Comme à l'époque des faits, les habitants de Monflanquin jouent la prudence. "C'était un peu les hobereaux du coin. Quand j'y suis allé en reportage en 2003, tout le monde savait ce qui se passait [au château de Martel, à trois kilomètres de là], mais personne ne disait rien, ils respectaient cette famille, figure locale", décrypte un journaliste de la presse régionale qui suit le dossier. Et s'ils ont vendu le château, les Védrines possèdent encore deux propriétés dans les parages. 

Pull à losanges aux couleurs passées, sourire aussi large que la calvitie, Claude reconnaît : "C'est difficile, ici, de parler de la famille." "C'est privé et ça n'a aucun intérêt", tente à deux reprises son copain d'apéro, qui s'est contenté d'un café. Mais bon, ça les intéresse suffisamment pour qu'ils connaissent nombre d'éléments du dossier. Certains avérés, comme le remariage de Ghislaine de Védrines avec Jean Marchand, séparés pendant huit ans (la première a été manipulée, l'autre a été écarté par le gourou). Et d'autres plus fantaisistes, sur Thierry Tilly, le manipulateur, notamment : "C'est un bon hein, il a même siphonné tout le pognon de sa femme qui était très riche !" Un détail qui ne figure nulle part. "En tout cas, c'est sûr, si on nous mène en bateau, nous, on n'a pas 5 millions de côté à se faire piquer !" se marrent-ils.
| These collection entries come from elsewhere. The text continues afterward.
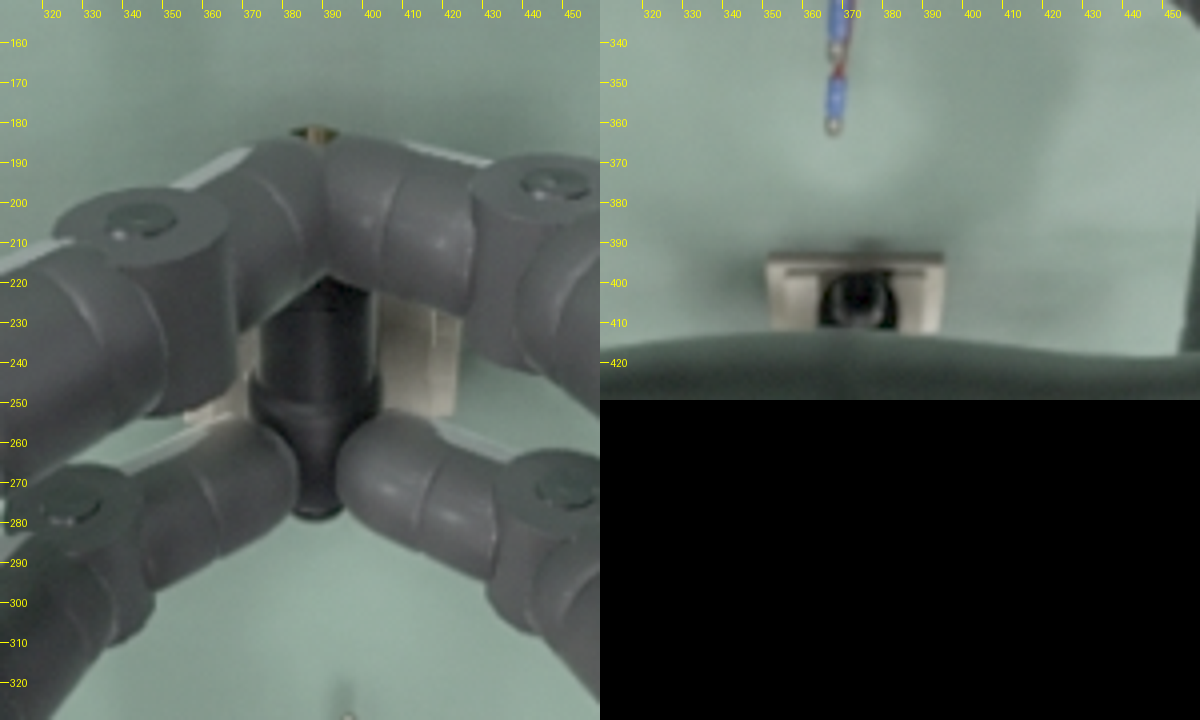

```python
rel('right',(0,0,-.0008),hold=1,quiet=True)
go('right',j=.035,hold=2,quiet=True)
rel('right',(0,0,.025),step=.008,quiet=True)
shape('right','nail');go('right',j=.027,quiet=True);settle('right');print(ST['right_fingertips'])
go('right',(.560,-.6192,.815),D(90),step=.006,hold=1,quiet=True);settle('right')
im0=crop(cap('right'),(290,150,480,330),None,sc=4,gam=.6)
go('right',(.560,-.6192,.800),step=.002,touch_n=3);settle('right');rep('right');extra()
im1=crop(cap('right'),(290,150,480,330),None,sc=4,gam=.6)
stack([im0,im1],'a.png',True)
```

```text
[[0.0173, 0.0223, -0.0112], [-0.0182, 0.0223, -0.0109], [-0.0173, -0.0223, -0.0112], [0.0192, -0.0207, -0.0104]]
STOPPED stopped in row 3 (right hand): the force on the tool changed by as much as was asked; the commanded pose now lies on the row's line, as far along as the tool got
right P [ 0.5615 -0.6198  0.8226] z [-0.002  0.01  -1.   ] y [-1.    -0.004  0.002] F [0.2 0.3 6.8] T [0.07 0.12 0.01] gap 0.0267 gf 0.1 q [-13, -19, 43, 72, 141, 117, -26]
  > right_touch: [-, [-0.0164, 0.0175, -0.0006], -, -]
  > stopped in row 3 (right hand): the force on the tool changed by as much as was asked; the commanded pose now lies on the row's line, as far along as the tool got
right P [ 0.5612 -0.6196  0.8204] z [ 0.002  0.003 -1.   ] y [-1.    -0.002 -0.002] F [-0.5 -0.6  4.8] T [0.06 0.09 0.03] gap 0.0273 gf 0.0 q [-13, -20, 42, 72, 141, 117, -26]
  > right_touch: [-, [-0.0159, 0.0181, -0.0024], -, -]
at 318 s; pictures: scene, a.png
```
"Ils se sont fait avoir comme des bleus", s'exclame d'emblée une minuscule mamie recroquevillée dans son fauteuil chez le coiffeur, des papillotes en aluminium bleu roi sur tout le crâne. "Quelle histoire, c'est pas possible, il y avait des médecins, des avocats, c'était des gens hors du commun, quand même", poursuit-elle, incrédule, les yeux brillants. "Secte, pas secte, c'est très confus", souligne la jeune coiffeuse qui lui tartine les mèches de pâte de teinture mauve. 

"Personne n'a compris"

"Dans le village, personne n'a compris", confirme Pierre*, jeune quinqua croisé sur la place principale, une baguette à la main. "C'est une histoire qui dépasse tout le monde, c'est pas fait pour des conversations de café, c'est tellement énorme", poursuit-il. Lui était invité au cocktail du mariage "en grande pompe" de Guillemette, en septembre 2001. Une semaine jour pour jour avant qu'une partie de la famille ne commence à s'enfermer dans le château. "Personne n'a rien vu venir, personne n'a compris", répète-t-il. 
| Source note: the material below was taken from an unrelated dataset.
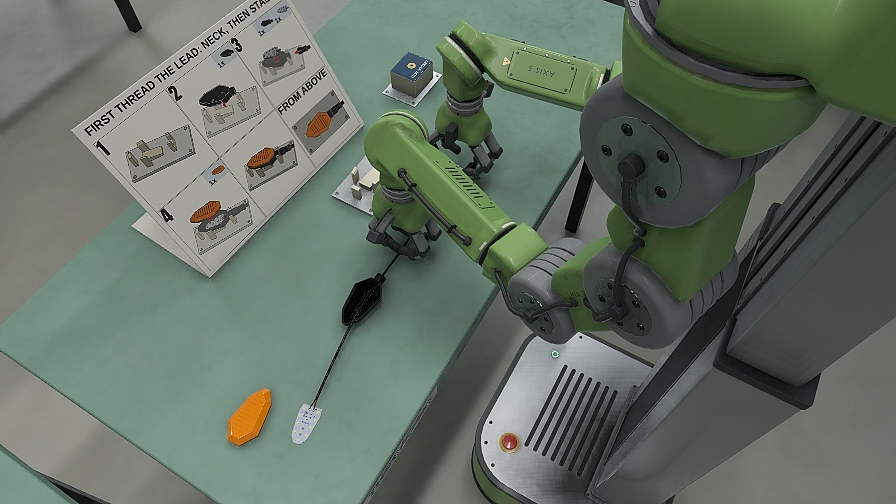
Il y a bien les gendarmes, dont les yeux pétillent à l'évocation de l'affaire, qui raconteraient volontiers tous ces gens bien défilant au commissariat pour porter plainte les uns contre les autres. Mais ils n'ont pas l'accord de leur hiérarchie. 
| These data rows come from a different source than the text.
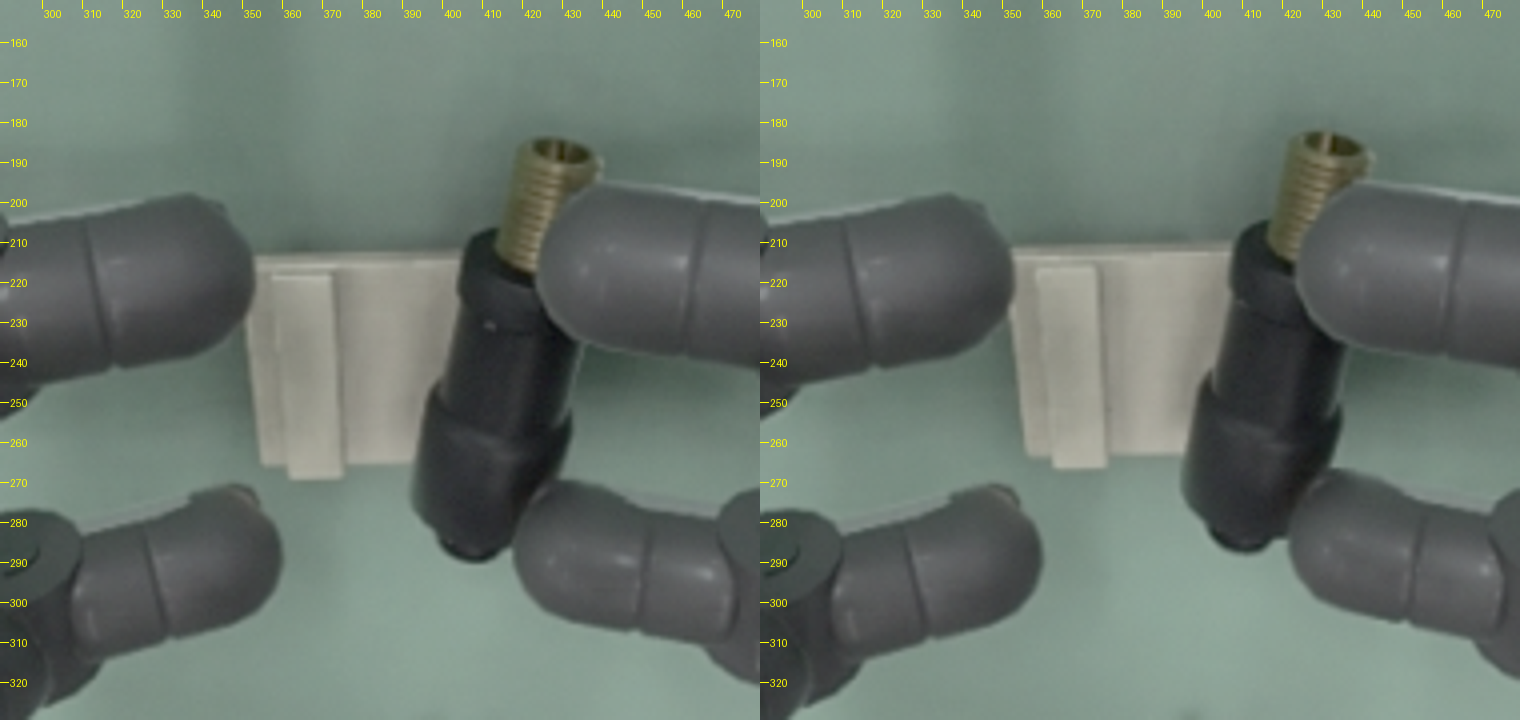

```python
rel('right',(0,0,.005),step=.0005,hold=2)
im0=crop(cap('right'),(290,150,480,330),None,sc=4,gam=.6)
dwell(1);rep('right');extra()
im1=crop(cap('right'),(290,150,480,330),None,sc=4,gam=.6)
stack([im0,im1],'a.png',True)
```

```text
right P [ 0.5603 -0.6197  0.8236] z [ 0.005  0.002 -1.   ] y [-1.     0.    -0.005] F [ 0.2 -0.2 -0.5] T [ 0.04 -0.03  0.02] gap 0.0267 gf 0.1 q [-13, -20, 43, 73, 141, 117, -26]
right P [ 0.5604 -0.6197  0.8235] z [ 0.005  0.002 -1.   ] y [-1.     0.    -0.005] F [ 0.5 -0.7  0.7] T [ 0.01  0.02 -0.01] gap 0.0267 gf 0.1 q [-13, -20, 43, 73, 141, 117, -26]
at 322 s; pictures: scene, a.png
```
"C'est vraiment extraordinaire, mais ça arrive, hein", commente à côté une joviale commerçante, brushing blond paille et ronds roses aux joues. Elle-même, d'ailleurs, aurait très bien pu se faire embobiner par un petit jeune qui lui faisait les yeux doux. "Si ça se trouve c'est ça, c'est de là que c'est parti", s'emballe une cliente de passage. Elles se lancent avec gourmandise dans des théories extravagantes qui vont de "l'histoire de fesses" à la querelle de famille qui tourne mal, tout en vérifiant régulièrement qu'on ne "note pas n'importe quoi".

"Ils ont des avocats, tout ça… Quand ça reste au sein du village, déjà, ça fait des problèmes, mais on ne sait pas ce qui peut leur prendre quand ils seront sortis [du procès]", se justifie la commerçante, qui ne veut pas insulter l'avenir. Un peu comme Jean-Luc, le vendeur de jouets en bois dont on imagine aisément qu'ils ont dû faire le bonheur de quelques générations de Védrines à Noël, qui, officiellement du moins, se "demande juste si parler autant de Monflanquin, ça ne pourrait pas faire un peu de pub !"

* A leur demande, les prénoms de certains habitants ont été modifiés afin de préserver leur anonymat.